- From: Dael Jackson <daelcss@gmail.com>
- Date: Mon, 14 Sep 2015 13:58:47 -0400
- To: www-style@w3.org
- Cc: public-fx@w3.org
FXTF Meeting (part 1)
=====================
SVG Resources
-------------
- There was interest in allowing secure animated mode, though
there were concerns about the browsers having locked down
security too much to allow it.
SVG Images Without Intrinsic Size
---------------------------------
- There was implementation differences for how to handle SVG
images without intrinsic size. Rossen said he would write test
cases and use those to form an agreed behavior.
Matrix Interpolation Revisited
------------------------------
- shans brought his proposal to change the handling of when two
transform lists didn't match. He suggested having them flip at
50% progress to indicate that they're clearly broken.
- There was concern that this would cause significant breakage and
a feeling that browsers could do something smarter.
- Ultimately it was decided that there was a need for more data
before a decision could be made.
SLERPing and 0deg angles
------------------------
- RESOLVED: Treat all 0deg rotate3d() as a single equivalent
identity transform
- RESOLVED: Treat rotate3d() with anti-parallel axis as
interpolatable
===== FULL MINUTES BELOW ======
Present:
Rachel Andrew
Nikos Andronikos
Rossen Atanassov
Tab Atkins
David Baron
Brian Birtles
Bert Bos
Tantek Çelik
Dave Cramer
John Daggett (phone)
Erik Dahlström
Elika Etemad
Rob Flack
Simon Fraser
Jihye Hong
Koji Ishii (phone)
Dael Jackson
Dean Jackson
Brian Kardell
Ian Kilpatrick
Tomoaki Konno
Chris Lilley
Peter Linss
Cameron McCormack
Edward O'Connor
Simon Pieters
Liam Quin
Matt Rakow
Florian Rivoal
Andrey Rybka
Hiroshi Sakakibara
Simon Sapin
Dirk Schultz (phone)
Hyojin Song
Elliott Sprehn
Alan Stearns
Shane Stephens
Lea Verou
Sam Weinig
Greg Whitworth
Johannes Wilm
Steve Zilles
Regrets:
Daniel Glazman
Anton Prowse
general agenda: https://wiki.csswg.org/planning/paris-2015#agenda
agenda for FX:
https://wiki.csswg.org/planning/paris-2015#proposed-agenda-topics-fx
scribe: dael
FXTF Meeting
============
SVG Resources
-------------
<smfr> https://svgwg.org/specs/integration/#secure-animated-mode
smfr: People like SVG as CSS images. We think people that would
benefit from the resources, possibly only margin resources.

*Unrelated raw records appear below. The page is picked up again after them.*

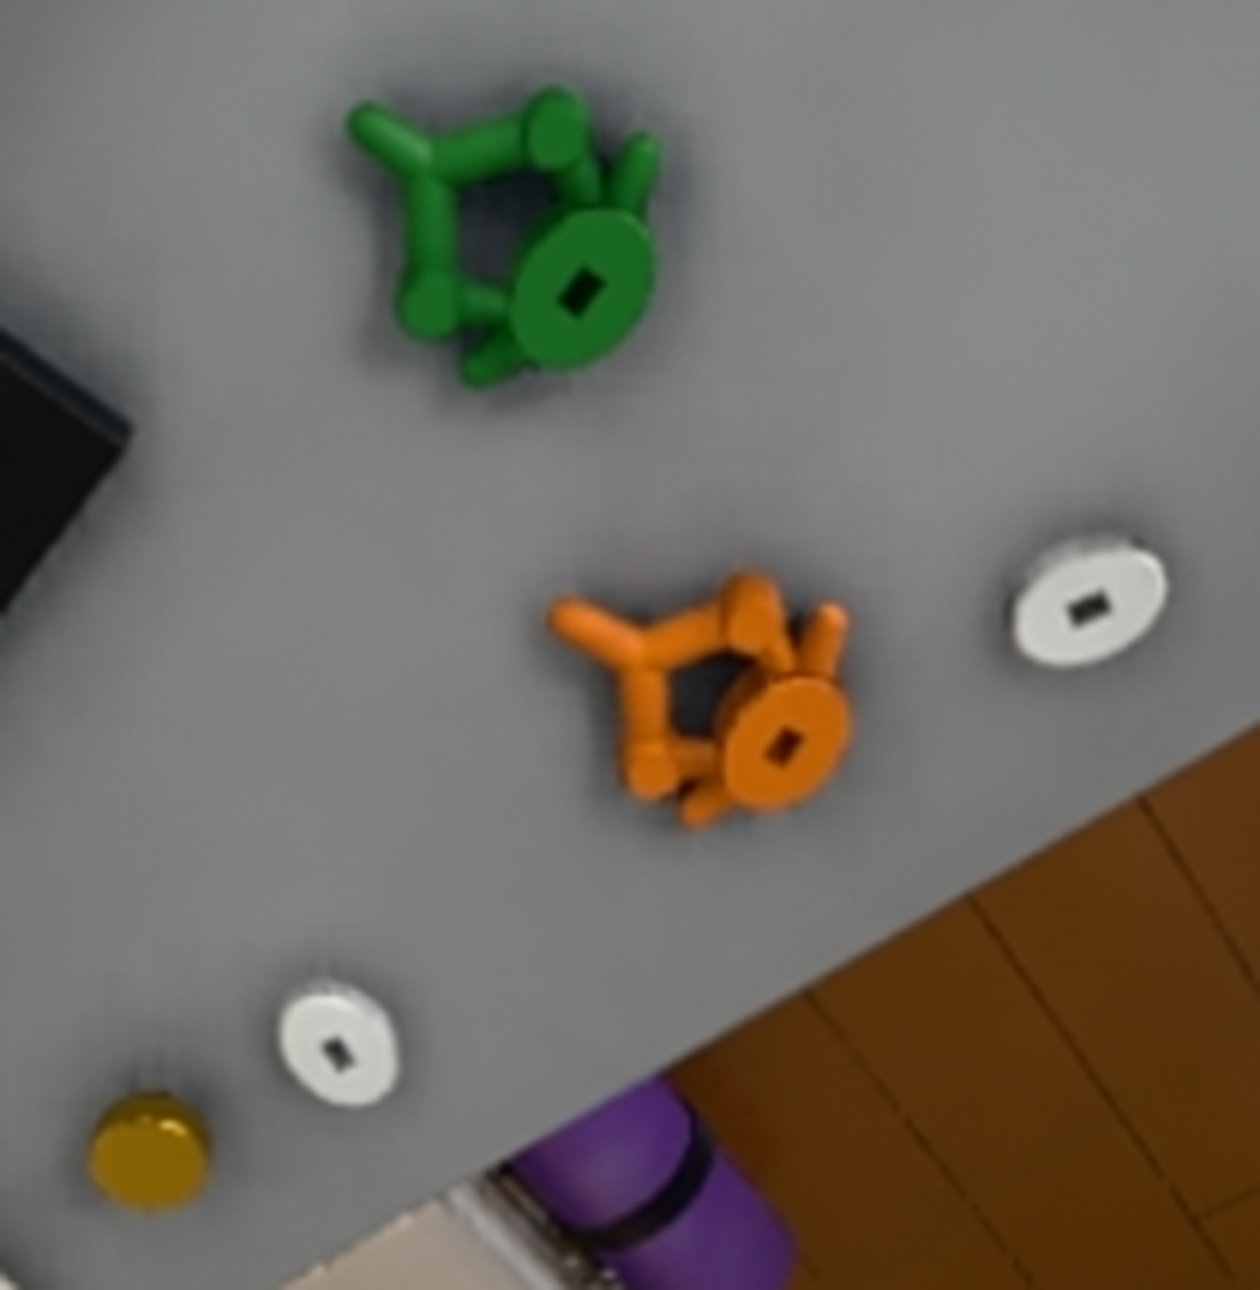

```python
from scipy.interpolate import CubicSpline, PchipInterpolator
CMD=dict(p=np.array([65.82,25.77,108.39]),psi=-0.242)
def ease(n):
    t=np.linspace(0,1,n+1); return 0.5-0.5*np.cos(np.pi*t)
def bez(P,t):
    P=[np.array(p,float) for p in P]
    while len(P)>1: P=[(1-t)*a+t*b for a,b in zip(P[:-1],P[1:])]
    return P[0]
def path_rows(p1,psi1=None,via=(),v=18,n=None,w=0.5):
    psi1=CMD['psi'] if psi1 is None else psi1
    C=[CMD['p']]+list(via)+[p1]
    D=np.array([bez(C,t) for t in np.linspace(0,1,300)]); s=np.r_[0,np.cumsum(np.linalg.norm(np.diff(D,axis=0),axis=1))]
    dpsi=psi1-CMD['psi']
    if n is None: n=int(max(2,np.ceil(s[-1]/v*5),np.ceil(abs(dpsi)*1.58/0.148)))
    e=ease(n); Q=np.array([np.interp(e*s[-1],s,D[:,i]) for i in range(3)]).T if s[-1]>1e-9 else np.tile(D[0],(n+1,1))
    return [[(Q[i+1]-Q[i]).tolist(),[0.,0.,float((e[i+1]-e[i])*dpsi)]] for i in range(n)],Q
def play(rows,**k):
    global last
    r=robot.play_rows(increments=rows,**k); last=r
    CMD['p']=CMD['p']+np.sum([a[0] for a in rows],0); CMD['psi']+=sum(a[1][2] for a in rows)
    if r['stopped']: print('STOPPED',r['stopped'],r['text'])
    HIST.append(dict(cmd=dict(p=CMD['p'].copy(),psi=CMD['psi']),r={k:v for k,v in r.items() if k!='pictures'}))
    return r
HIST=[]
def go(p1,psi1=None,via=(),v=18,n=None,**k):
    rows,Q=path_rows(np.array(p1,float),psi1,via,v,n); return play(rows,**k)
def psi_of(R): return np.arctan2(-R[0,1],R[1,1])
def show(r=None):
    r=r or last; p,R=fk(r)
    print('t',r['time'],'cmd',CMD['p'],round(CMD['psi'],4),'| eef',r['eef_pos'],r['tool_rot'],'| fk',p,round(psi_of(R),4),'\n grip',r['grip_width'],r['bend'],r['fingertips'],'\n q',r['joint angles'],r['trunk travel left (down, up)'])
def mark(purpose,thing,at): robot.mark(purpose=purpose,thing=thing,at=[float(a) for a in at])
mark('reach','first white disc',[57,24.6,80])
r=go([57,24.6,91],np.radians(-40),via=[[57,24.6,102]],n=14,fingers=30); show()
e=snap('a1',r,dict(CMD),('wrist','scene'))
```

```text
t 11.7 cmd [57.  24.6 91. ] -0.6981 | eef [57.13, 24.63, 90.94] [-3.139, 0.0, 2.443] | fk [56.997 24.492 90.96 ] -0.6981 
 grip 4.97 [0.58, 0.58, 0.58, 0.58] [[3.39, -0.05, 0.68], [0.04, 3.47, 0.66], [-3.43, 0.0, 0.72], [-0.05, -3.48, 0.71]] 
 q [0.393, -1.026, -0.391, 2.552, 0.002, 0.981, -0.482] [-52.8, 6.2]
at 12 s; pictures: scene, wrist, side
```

The current behavior is given by the processing modes.
smfr: The approach used in SVG modes is this one (link above). We
think there's a use case for having a secure animated mode.
smfr: We should have to figure out what resources are.
tantek: What are the use cases?
dino: You want to link to a style sheet.
smrf: Right now if you want to import you have to do as a div.
tantek: A new mode?
smfr: I don't know.
tantek: We recently added CSS 3 UI cursor property where you can
do SVG cursor.
smfr: I think that's a special one.
Florian: We referred to a spec in SVG.
tantek: Secure animated mode. It's a client of that mode. My
preference is that stay the same for that reason. If you
have a strong reason for just secure animated mode... I'm
open to being convinced otherwise.
<tantek> CSS3 UI is a client of secure animated mode,
specifically, the cursor property
heycam: If whatever reason is still legit, we have the option of
having those external resources referenced. If there's an
iFrame or something like that where we have a place to
specify a location.
dino: Doing it on the image element, would you put an extra
parameter on the URL?
heycam: I really want to do this, I think this was the original
intent of SVG.
dino: I think the intention was that, yes, but the browsers
locked down the security as much as they could and no one
remembers exactly why we wanted to disallow that.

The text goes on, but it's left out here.